Oud Beijerland polder, 1810* |
We found a farm house at 277 Zinkweg that seemed to fit the location indicated by the map, but it was getting on toward dinner time, so I drove wife and daughter back to our hotel in Oud Beijerland before returning on my own to investigate.
There were people in the yard so I walked down the driveway to make inquiries. They knew little English, but eventually a young woman figured out that I was asking about Fonkerts. She pointed to a tablet set, perhaps, 12 feet high on the north exterior wall. Sure enough, it read:
DEN EERSTE STEEN
GELEGD DOOR
JANNETJE FONKERT
OP DEN 5 MEI 1858
No complaints, but it was not the tablet I was looking for. The current ownders said they knew of a Fonkert family up the road and led me to 276 Zinkweg, where a knock on the door brought out a real Fonkert. Aart invited me in, but language remained a challenge. Luckily, Aart's sister soon arrived and helped with the translating. Looking at the family history that had led me to the Zinkweg, she recognized their great-grandfather: Dirk Fonkert, born 1833 to Dirk Pietersz Fonkert and Neeltje Schelling. According to the family history, after the elder Dirk died in 1860, the younger Dirk bought the parental farm house and 24 hectares of the 100-hectare farm (about 247 acres).
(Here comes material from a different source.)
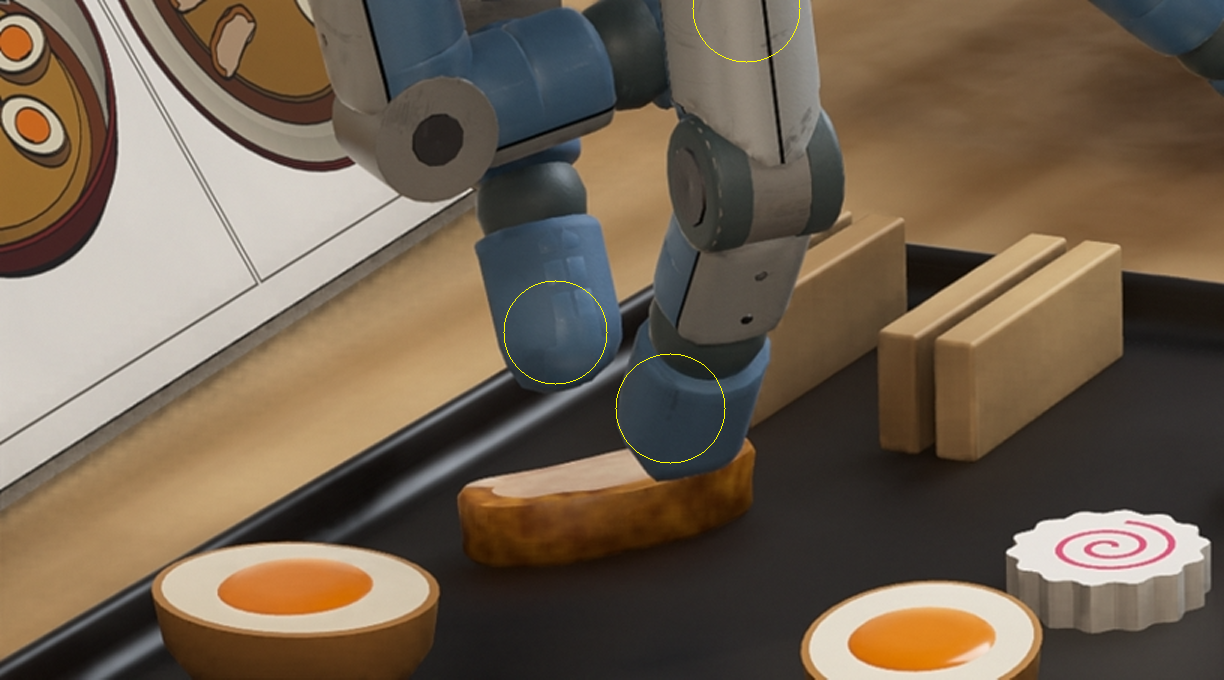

Aart drove me to a second farm house, the next house south of the first house I had visited. The first was about 500 feet north of where the Plaastsweg, now called 2nd Kruisweg (crossway), dead-ends into the Zinkweg. The second house was on the south side of the Plaatsweg. Aart's sister thought her father's cousin had lived there until 1960. My journal, written later that evening, says there, "sure enough, was the 1903 Nelia Fonkert stone I had been looking for." There is a problem, however: from the photo I took, the inscription appears to read:
DE EERSTE STEEN GELEGD
door
NELIA JANNETJE FONKERT
OUD 24 JAAR
DEN 12 JULI 1800
Something is wrong. The name is slightly different (Jansje instead of Jannetje) from the translation above, but more importantly, it is in error by 103 years. (My journal entry says "1903," but I probably copied the name and date from the family history later that evening at the hotel.) The "8" in 1800 might possibly be a "9," but the lower loop seems to be closed in the style of an "8." Is it possible the stone should read "1900?"
Aart Fonkert had said that Nelia was his grandfather's sister. Indeed, civil registrations document that Nelia Jannetje Fonkert was born at Oud Beijerland 31 December 1875, the daughter of Dirk Fonkert and Jannetje Saarloos; she would have been 24 in 1900. The family history says the farm house was rebuilt in 1903 after a house fire, but "1903" might be the author's typo. Possibly, Netherlands property records might clarify the date.
The day already had delivered more "happy dance" moments that a family history researcher could ever expect, but more surprises were in store. The Zinkweg is a dijk-road -- that is, it runs on top of the dike forming the west boundary of the Oud Beijerland polder. In front of the second house, a small arched stone and brick bridge connects the farm house to the the Zinkweg. It, too, has a stone tablet. It reads: "DEN EERSTEN STEEN GELEGD DOOR DIRK FONKERT DZ OP DEN 26 JUNI 1856." This was likely Nelia Jannetje's father, Dirk, son of Dirk Fonkert and Neeltje Schelling.
The biggest surprise was back at the hotel. I had been gone longer than I should have been. When I belatedly returned, I found wife and daughters sitting in the dining room with the woman from Marienhof (see "Dirck Fonckert," 10 December 2015). An unfamiliar man was with her. He, too, had a notebook. He was Henry den Hartigh, the local historian who had researched the farm history. He told us that 17th-century house (now used as a garage) we had visited at Marienhof was the oldest surviving building in Westmaas. He had photos of the hearth, ceiling timbers, windows and other architectural features of the 1610 house.
But, what about those houses back on the Zinkweg? The two sons -- Dirk and Klaas -- who bought the two farm houses were brother of my great-great-grandfather, Pieter Fonkert. Pieter got cash, but apparently no land from the 1860s auction. My Christmas Eve post will summarize 300 years of Fonkert history in the Hoekse Waard, including two sets of cousin marriages and the gift of a valuable silver baptismal bowl to the Klaaswaal church.
What a great story. How wonderful that you were able to visit several sites still in existence in the ancestral village.